Dan ketika kita berbicara mengenai bisnis ekspor udang, maka agar bisa membeli lalu menyimpan persediaan udang dalam jumlah besar, sebuah perusahaan harus memiliki cold storage dengan kapasitas yang cukup. Karena itulah, ketika PMMP go public pada bulan Desember 2020 dan memperoleh tambahan modal disetor Rp113 milyar, maka uangnya langsung digunakan untuk membangun pabrik pengolahan dan cold storage baru, dan membeli lebih banyak suplai udang. Sebelumnya, PMMP juga sudah menggunakan utang bank jangka pendek untuk membeli persediaan udang, sehingga pada laporan keuangan terakhirnya per 31 Maret 2021, PMMP mencatat total liabilitas $183 juta, berbanding ekuitas $69 juta. Sedangkan dari total asetnya sebesar $253 juta, maka sebagian besar yakni $165 juta merupakan persediaan udang. Ekspansi yang agresif ini mungkin terdengar mengkhawatirkan, karena PMMP berisiko mengalami kerugian besar jika permintaan udang dari Amerika Serikat tiba-tiba turun. Sebab udang merupakan fast moving consumer goods yang tidak bisa disimpan terlalu lama di cold storage (maksimal sekitar 6 bulan), sehingga perusahaan bisa mencatat kerugian penurunan nilai persediaan jika persediaan tersebut tidak juga laku terjual, sedangkan disisi lain bunga bank tetap harus dibayar.

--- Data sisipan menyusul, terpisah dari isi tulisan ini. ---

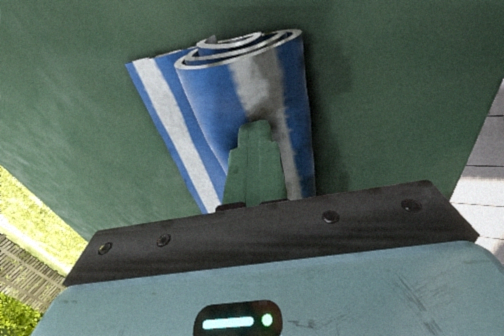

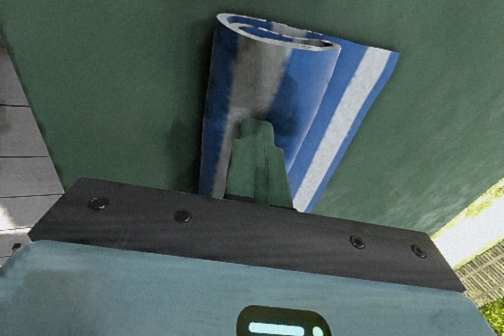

Meski demikian, berdasarkan catatan kinerjanya sejak setidaknya tahun 2017, maka nilai persediaan yang dimiliki perusahaan ketika itu sudah sangat besar (dibanding total nilai aset perusahaan), demikian pula dengan utang bank-nya. Tapi seiring dengan terus meningkatnya permintaan udang dari luar negeri, maka volume ekspor perusahaan terus bertumbuh, dan demikian pula pendapatan dan laba bersihnya juga terus naik. Faktanya salah satu alasan pesatnya pertumbuhan PMMP dibanding perusahaan sejenis adalah simply karena lokasi pabriknya yang di Situbondo terbilang dekat dengan pelabuhan di Kota Surabaya, dimana perusahaan hanya perlu waktu 10 jam untuk mengangkut udang beku menggunakan truk (bisa berkurang menjadi 5 jam jika nanti sudah selesai dibangun jalan tol), sehingga pengirimannya bisa lebih sering dilakukan. Ini sekali lagi menunjukkan bahwa tidak ada masalah dari sisi demand untuk produk-produk perikanan asal Indonesia, melainkan tinggal bagaimana perusahaan bisa memenuhi demand tersebut.

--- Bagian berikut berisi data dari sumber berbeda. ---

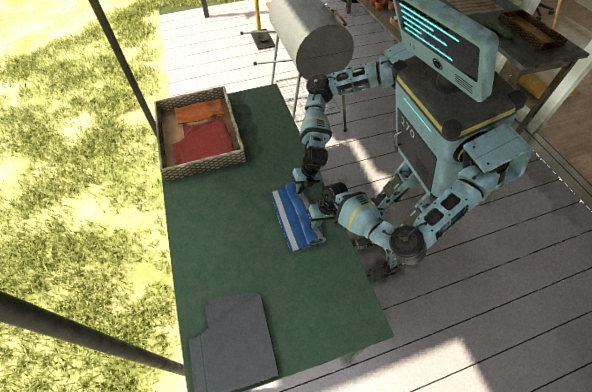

Kemudian Pemerintah sendiri melalui melalui Kementerian Kelautan dan Perikanan pada Maret 2020 lalu membentuk kelompok kerja (POKJA) ekspor udang, dengan target meningkatkan ekspor udang nasional dari 147,000 ton di tahun 2019, menjadi 367,000 ton di 2024. Nah, karena pada tahun 2020, ekspor udang Indonesia kembali tumbuh mencapai 177,000 ton, maka kita bisa katakan bahwa pertumbuhan ekspor udang ini sudah on track untuk mencapai targetnya di tahun 2024, mungkin bahkan lebih. Kemudian seperti yang kita ketahui, kebijakan Federal Reserve untuk mencetak uang Dollar baru dalam jumlah besar (untuk stimulus ekonomi) menyebabkan masyarakat Amerika Serikat mengimpor lebih banyak barang dan jasa dari luar negeri, termasuk udang dari Indonesia, dimana data terakhir per Mei 2021 menunjukkan rekor nilai impor $277.2 milyar. Jika trend kenaikan nilai impor Amerika ini berlanjut, dan kelihatannya memang demikian, maka volume ekspor udang dari Indonesia ke Amerika juga akan kembali bertumbuh.

Dan kita beruntung karena salah satu perusahaan terbesar di bidang ekspor udang ini merupakan perusahaan Tbk yang sahamnya bisa kita beli, dan untungnya pula pada valuasi yang masih murah. Yup, pada harga Rp434, dan berdasarkan laporan keuangan terbarunya di Kuartal I 2021, PMMP mencatat PER 3.9 kali, dan PBV 1.0 kali. Berdasarkan kinerja terbarunya tersebut, dan berdasarkan asumsi PER wajar 10 kali, maka PMMP bisa naik sampai Rp1,100. Sedangkan jika perusahaan bisa mencapai targetnya untuk terus meningkatkan volume ekspor udangnya di tahun 2021 ini dan tahun-tahun selanjutnya, maka sahamnya bisa naik sampai berapa saja. Semoga!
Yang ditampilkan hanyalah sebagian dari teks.